Angelika Frankenstein Makes Her Match(89)



Arlo handled his base emotions with care, like a man removing a snake from a box; otherwise, he could find himself poisoned and exhausted. But tonight he wasn’t deft enough. The fangs sank deep, and jealousy spread outward from his heart. Next came the doomed grief that he felt whenever he saw Angelika with the baby. But this time, the bad emotions were smothered by a new sensation. It took him a moment to identify it.

Smug, male, fist-tight possession. It might be time to take her back to bed.

“Don’t ask about Christopher anymore,” Arlo told Angelika with the new feeling in his tone. “It is not your concern when he comes and goes.”

“He finally said it,” Lizzie said with admiration and a laugh. “Jelly, I do believe Will has claimed you once and for all.” She turned her dancing eyes back to Arlo. “Correct?”

“He has,” Victor confirmed in the short silence that followed. “Remember?
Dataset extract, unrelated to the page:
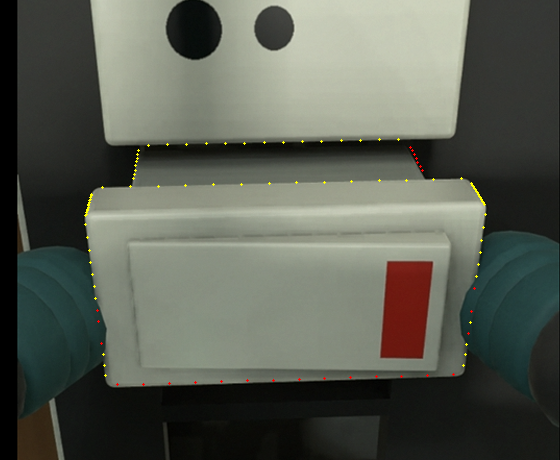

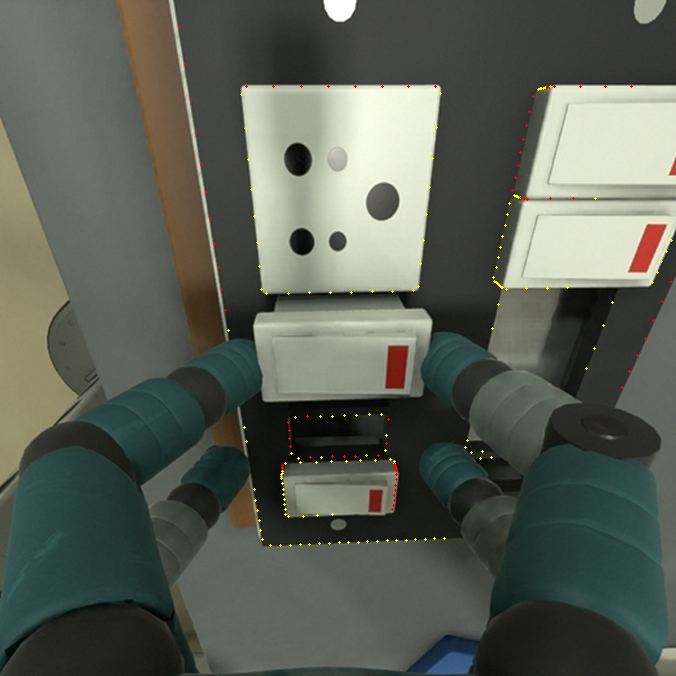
Stuck with her for good.” The man was prompting him again for a reply, and Angelika was running back through the last minute or two in her mind, searching for a confirmation he had not made.

His new memories were of himself as a young boy; would tomorrow bring him his teens and his early seminary life? By next week would he be repeating Scripture under his breath to delay himself as Angelika begged his body for faster, harder friction?

“We should talk,” Arlo said to the table at large, and received a kick on his shin under the table.

“We shan’t talk,” Angelika said, huffing herself up straighter in her seat. “Until you tell us all that you are going to love me until the day I die.”

Arlo pondered, “Why must everything be until death in this household?”

“Because that is how we Frankensteins love,” Angelika told him. “We love until death parts us, and then we die of sadness.”

“Terribly dramatic,” Lizzie said with a smile, but Arlo did not miss the chill of fear in her eyes as she looked at him. Victor, too, averted his gaze with tight lips. Only Angelika sat oblivious to the truth that was sitting across from her now: Arlo was a man running out of time. Fast.

“You’re about to find out if you can survive a second death, Will,” Victor said after an awkward cough, observing the fraught tension between the two new lovers. “Answer us now, or I will invite Christopher for dinner tomorrow. He’s starting to look at Clara’s rear end whenever she bends down for Edwin, but we can nip that in the bud.”

Angelika’s knuckles went white on the tablecloth, but she did not blink. “You are stuck with me.”

Arlo did not know the future, or most of his past, but there was only one honorable thing he should say in this exact moment. “Angelika, please marry me.”

She did not scream joyfully. With a solemn mouth she replied, “Why?”

“Why?” Arlo echoed in confusion. “Why ask you the one thing you’ve wished to hear from the moment we met?”

She said too quietly, “You’ve just been prodded by everyone to ask me.”

Infuriating. “You wish me to beg on my knees?”

“I know you are asking me because you are obligated to. You can’t see a way out of it.” She picked up her wine and swallowed the rest in a gulp. “No, I want something heartfelt. Not just something my brother forced you to say at the table, over our empty plates.” Her eyes glowed with temper as she gestured in front of her. “Don’t I deserve a little more than bones and scraps?”

Lizzie backed her friend. “It was rather lackluster, Will.” Her favor had always been with the commander. “Vic proposed to me on a cliff at sunset.”

“A romantic story to tell our children,” Angelika said with new resolution. “That’s what I want.”

“You want a lot of things,” Arlo countered. “And what you always forget is that I have nothing to give you. May I speak plainly? There may be no children. We all know it.”

He hurt his own feelings with this statement, because witnessing Angelika hold a baby made his bones ache with want. But still, he forced himself to add another horror: “And we wouldn’t even know who that baby looked like.”

“We’ll see, won’t we,” she replied, her complexion white. She stood abruptly, her expression tight and her eyes averted. “My courses are due in sixteen days. You may count each day as a prison sentence, if that is how you feel.”

She left the room, and Arlo remained motionless under the twin stares of Victor and Lizzie.

“My friend,” Victor said with equal parts kindness and warning. “Now is the time to choose.”

“I don’t believe I can.”

Like it explained everything, Victor told him, “You are alive.”

Arlo replied, “For how long?”

“I don’t know if tomorrow another goose will jump out from a bush and I’ll fall from my horse, and that will be the end of Victor Frankenstein. Don’t you understand this? No one knows. You have already lived through death, and you are living a bonus life. It can be anything you want. And dear God, please decide it is a life with Angelika, or she will never recover.”

Victor’s entreaty to God went unnoticed by all except Arlo.

“Would it be cruel to marry her, only for me to die, weeks or months later? It will destroy her.” Arlo asked the next question he feared. “Will she die of grief, just as your father did?”